Ter ere van het 100ste geboortejaar van Lucebert (1924 – 1994), organiseert Fotomuseum Den Haag een intieme tentoonstelling waarin de fotografie van deze veelzijdige kunstenaar wordt belicht. Bij de naam Lucebert zullen de meeste mensen denken aan de schilder of de dichter. Minder bekend is zijn fotografie, die hij voornamelijk maakte vanaf de vroege jaren vijftig tot eind jaren zestig. Anders dan veel fotografen uit zijn tijd die fotografie gebruikten om een weergave van de werkelijkheid te geven, gebruikte Lucebert het medium juist op een geheel ongebonden en intuïtieve manier. Het levert een uniek oeuvre op, vol met poëtische beelden. In de tentoonstelling zijn circa vijftig vintage prints te zien uit het familie-archief van Lucebert en de museumcollectie.
Avant-garde
Lucebert maakte deel uit van een generatie kunstenaars die begin jaren vijftig wilde afrekenen met het oude en die zocht naar nieuwe kunstuitingen in zowel literaire als beeldende vorm. Als dichter legde hij contact met Experimentele Groep in Holland, een kunstgroep waarvan een aantal leden zoals Karel Appel, Constant Nieuwenhuijs en Corneille later de Nederlandse tak van Cobra zou vormen, de avant-gardebeweging waaraan Lucebert kort als schilder was verbonden. Lucebert herkende bij de Cobraleden de zoektocht naar onbelemmerde creativiteit en manieren om artistieke en poëtische conventies te doorbreken. Het bekendst werd Lucebert echter als ‘keizer’ van de baanbrekende literaire groep de Vijftigers, waar onder anderen Remco Campert, Hugo Claus, Rudy Kousbroek en Simon Vinkenoog tot behoorden.
Fotografie
In dezelfde periode schafte Lucebert een camera aan om met name zijn kinderen te fotograferen. Hij werd gegrepen door het medium en ging er volop mee aan de slag. Fotografie was voor Lucebert een intuïtieve bezigheid; als autodidact voelde hij zich niet gebonden door fotografische conventies. Daarbij ging het hem niet om de weergave van de werkelijkheid, maar om het vastleggen van een bepaalde ontastbare sfeer. De mens staat steeds centraal: zijn directe naasten werden vaak geportretteerd zoals familie en vrienden, veelal in zijn woonplaats Bergen in zijn atelier op het Boendemakerhof. Al snel echter verruimde hij zijn fotografische blik en werden er straatscènes vastgelegd. Ook tijdens reizen naar het buitenland vergezelde de camera hem. Niet altijd zonder risico: toen hij op uitnodiging van de befaamde schrijver Bertolt Brecht in de winter van 1955-1956 in Berlijn was, werd hij door de Oost-Duitse beveiligingsdienst opgepakt vanwege verdenking van spionage omdat hij aan het fotograferen was. Ook in Bulgarije belandde hij vanwege zijn camera in de cel.

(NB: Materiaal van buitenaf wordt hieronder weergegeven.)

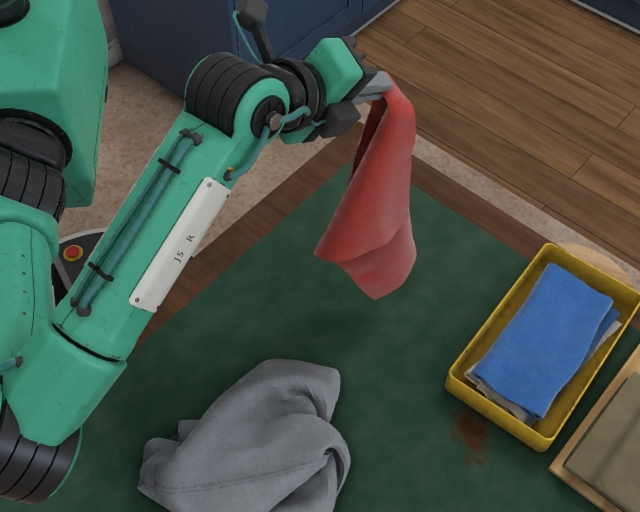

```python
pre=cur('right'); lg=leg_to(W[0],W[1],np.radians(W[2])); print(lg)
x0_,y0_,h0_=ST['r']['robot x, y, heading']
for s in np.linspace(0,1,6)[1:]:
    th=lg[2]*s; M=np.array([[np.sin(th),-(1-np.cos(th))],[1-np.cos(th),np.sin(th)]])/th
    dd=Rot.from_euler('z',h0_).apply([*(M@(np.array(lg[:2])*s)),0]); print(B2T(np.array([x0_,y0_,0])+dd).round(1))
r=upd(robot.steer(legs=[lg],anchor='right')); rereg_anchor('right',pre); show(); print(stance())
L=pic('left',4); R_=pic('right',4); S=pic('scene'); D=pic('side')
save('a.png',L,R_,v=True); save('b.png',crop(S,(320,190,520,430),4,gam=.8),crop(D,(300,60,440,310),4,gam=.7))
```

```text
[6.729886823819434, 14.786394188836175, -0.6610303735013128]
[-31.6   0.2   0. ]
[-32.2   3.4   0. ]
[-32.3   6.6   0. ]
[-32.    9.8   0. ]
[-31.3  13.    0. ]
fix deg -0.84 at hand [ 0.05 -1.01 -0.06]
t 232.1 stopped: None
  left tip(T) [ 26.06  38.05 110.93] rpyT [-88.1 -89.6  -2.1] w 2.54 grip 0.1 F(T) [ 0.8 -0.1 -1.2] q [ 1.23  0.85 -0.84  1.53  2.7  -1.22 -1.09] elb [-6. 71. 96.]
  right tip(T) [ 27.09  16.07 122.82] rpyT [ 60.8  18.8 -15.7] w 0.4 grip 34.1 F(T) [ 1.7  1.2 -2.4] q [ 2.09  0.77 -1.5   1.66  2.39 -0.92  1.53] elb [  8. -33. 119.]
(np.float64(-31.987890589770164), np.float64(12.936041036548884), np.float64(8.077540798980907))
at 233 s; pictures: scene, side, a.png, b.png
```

De periode waarin Lucebert fanatiek fotografeerde is kort, omdat hij fotograferen als enorm inspannend en uitputtend ervoer en omdat hij zichzelf uiteindelijk meer als schilder en dichter zag. Toch heeft zijn onconventionele aanpak een fotografisch oeuvre achtergelaten dat op zichzelf staat, vol poëtische en evocatieve beelden.